Tuesday, April 10, 2007

Screwed.

Yup, I'm screwed.

My external hard drive went kaput.

EVERYTHING. EVERYTHING IS GONE.

MUSIC. PICTURES. MOVIES. DOCUMENTS. MUSIC. PICTURES. MOVIES.

ALL GONE.

Did I just say I'm screwed?

Fuckin' screwed.

Wednesday, March 14, 2007

Of Pen and Paper. Part II.

She wrote back! Rita wrote back!!!!

It just arrived this afternoon and when I got home from work at around 9pm it was displayed prominently on our mail table. I opened it immediately and started reading.


I mailed my letter the day after I wrote my Of Pen and Paper entry. The date on her letter said March 5, 2007, so it took my letter more than a month to reach her. She said 'it has been a long time since I last wrote you. But it doesn't mean that I forgot you. I'm very joyful about your letter.'

Parang gusto kong umiyak nung pagkabasa ko 'yun.

She also sent a picture. Sorry, it's blurry because my scanner is busted so I had to use my phone to take the pic. The little boy beside Argo, her dog (who is 7 dog-years old now), is Karlis (her son! Ang gwapo!) who just turned 4 last January 11. Her mom and dad have retired enjoying their 4 grandchildren. Rita passed her medical exam and she's now working as a nurse in P. Stradiva Hospital in their Neurovasculary and Neuroncology department. She's now a Ph. D. student and will defend her doctoral thesis in engineering sciences 2-3 years from now. She says she doesn't have internet yet but will send an email my way once she has it in their home.

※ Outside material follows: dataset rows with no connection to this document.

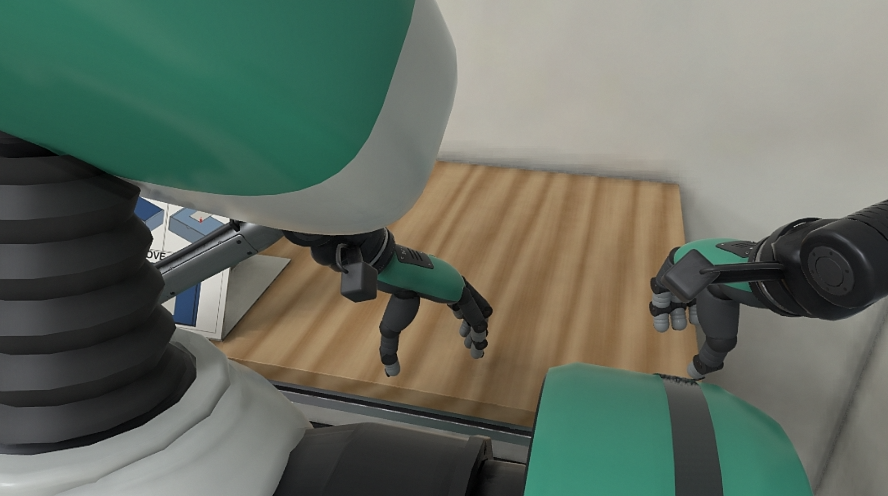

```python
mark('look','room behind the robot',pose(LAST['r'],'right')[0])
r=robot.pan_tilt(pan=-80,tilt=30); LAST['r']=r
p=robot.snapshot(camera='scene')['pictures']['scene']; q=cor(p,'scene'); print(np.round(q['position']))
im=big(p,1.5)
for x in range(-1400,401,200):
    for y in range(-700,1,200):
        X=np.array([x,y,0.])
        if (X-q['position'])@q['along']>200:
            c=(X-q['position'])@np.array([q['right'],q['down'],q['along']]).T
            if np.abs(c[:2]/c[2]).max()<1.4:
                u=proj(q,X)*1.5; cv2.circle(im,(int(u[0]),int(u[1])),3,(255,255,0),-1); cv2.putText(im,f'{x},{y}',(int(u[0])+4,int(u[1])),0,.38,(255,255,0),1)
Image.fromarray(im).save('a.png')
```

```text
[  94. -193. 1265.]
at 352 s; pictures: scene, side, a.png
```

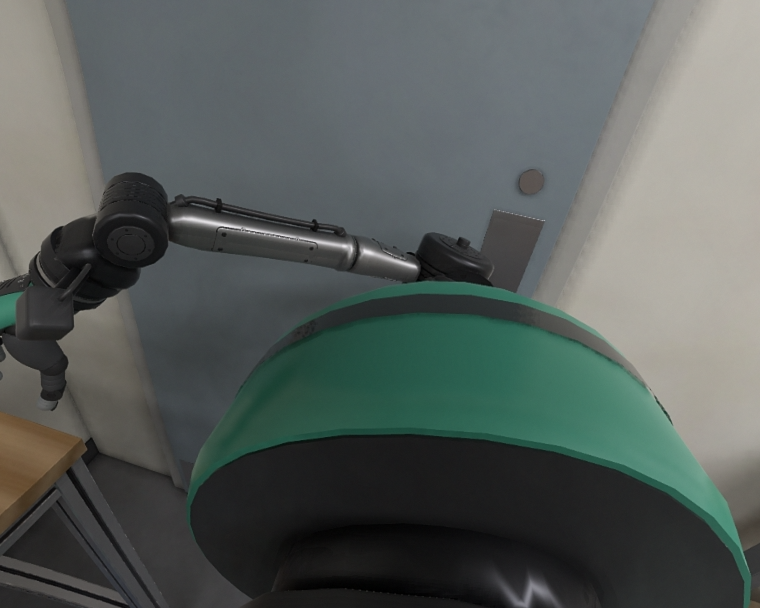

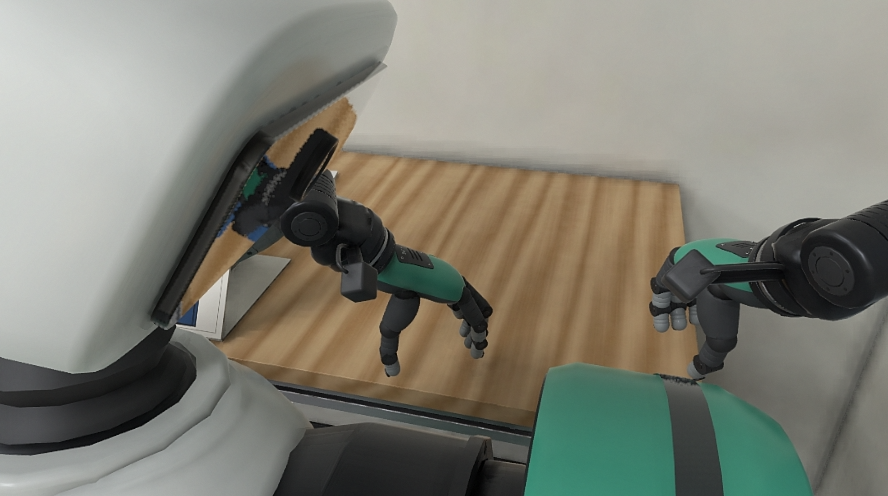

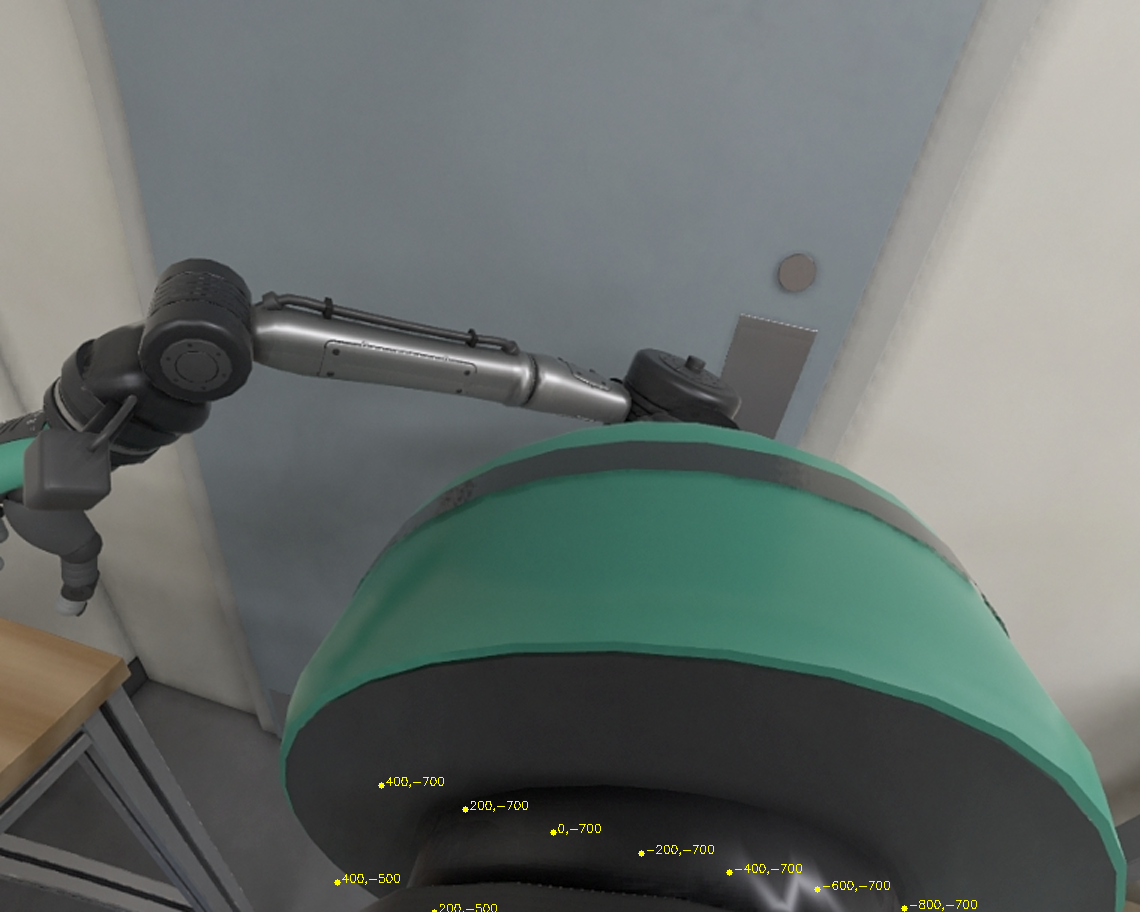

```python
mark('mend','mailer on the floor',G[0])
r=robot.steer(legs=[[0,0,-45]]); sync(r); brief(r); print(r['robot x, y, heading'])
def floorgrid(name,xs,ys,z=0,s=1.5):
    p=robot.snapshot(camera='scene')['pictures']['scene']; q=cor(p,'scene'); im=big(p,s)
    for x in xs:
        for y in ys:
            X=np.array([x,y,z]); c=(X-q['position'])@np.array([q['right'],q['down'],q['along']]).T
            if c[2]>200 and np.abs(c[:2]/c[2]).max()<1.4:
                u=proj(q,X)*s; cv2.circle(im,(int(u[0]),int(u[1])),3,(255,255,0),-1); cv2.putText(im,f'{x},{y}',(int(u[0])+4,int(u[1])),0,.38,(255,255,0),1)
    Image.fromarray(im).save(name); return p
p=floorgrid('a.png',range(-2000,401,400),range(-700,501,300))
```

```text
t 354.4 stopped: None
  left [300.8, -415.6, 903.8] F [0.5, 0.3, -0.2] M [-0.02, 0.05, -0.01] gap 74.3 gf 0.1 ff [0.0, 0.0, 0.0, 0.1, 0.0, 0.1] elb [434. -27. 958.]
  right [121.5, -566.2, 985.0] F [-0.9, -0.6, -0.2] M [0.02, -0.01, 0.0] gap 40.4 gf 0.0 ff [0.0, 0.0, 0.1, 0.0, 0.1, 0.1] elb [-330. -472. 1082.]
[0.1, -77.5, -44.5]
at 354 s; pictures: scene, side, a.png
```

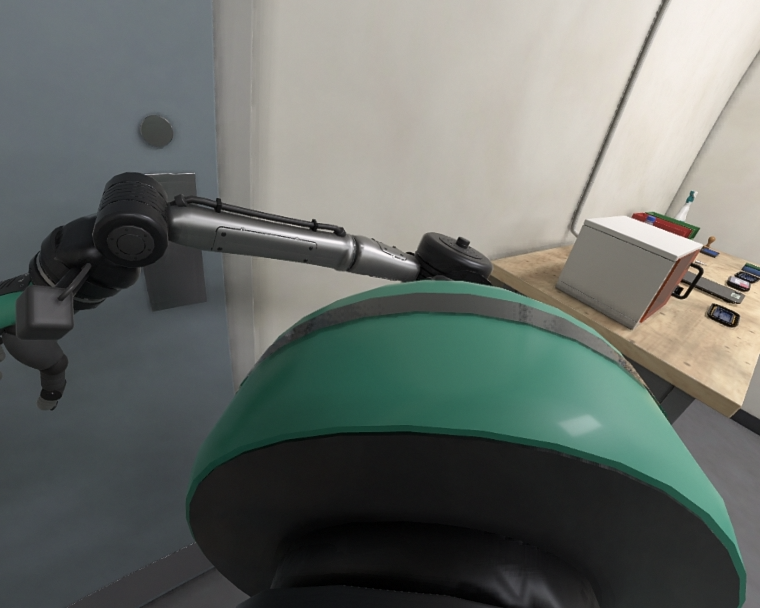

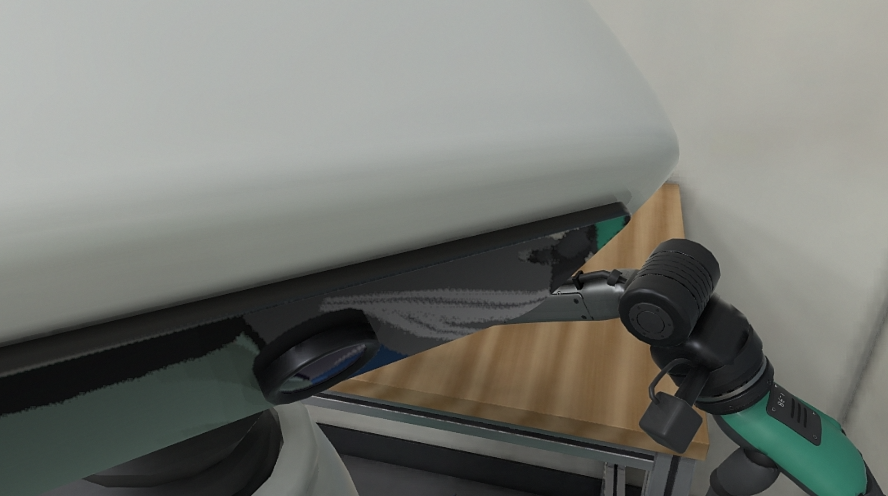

Wow. I can't wipe away the silly smile on my lips. I am truly happy for her and relieved she's doing sooooo well, and her family, too.



Thanks everyone for hoping with me! It was well worth the wait really.

I'm glad that I took the time to write her and, well, sort of renew our friendship.This is definitely a bond worth keeping.

Sunday, February 25, 2007

A year after saying goodbye...

Yes, I'm still in love.

Demmet. *drives a stake through heart*

*sigh*

Gusto ko nang dumating yung araw na iisipin ko na lang ----

"What the fuck was I thinking?!"

That'll be the day.

For now, I still love him. And it's killing me.

Monday, January 29, 2007

Of Pen and Paper.

I had free time over the weekend so I decided to clean up my desk drawers. As I was sorting through the countless receipts, meaningless post-it notes, and funny-smelling stationaries I've collected since I was in grade school, I came upon Rita's last letter which I haven't been able to reply to.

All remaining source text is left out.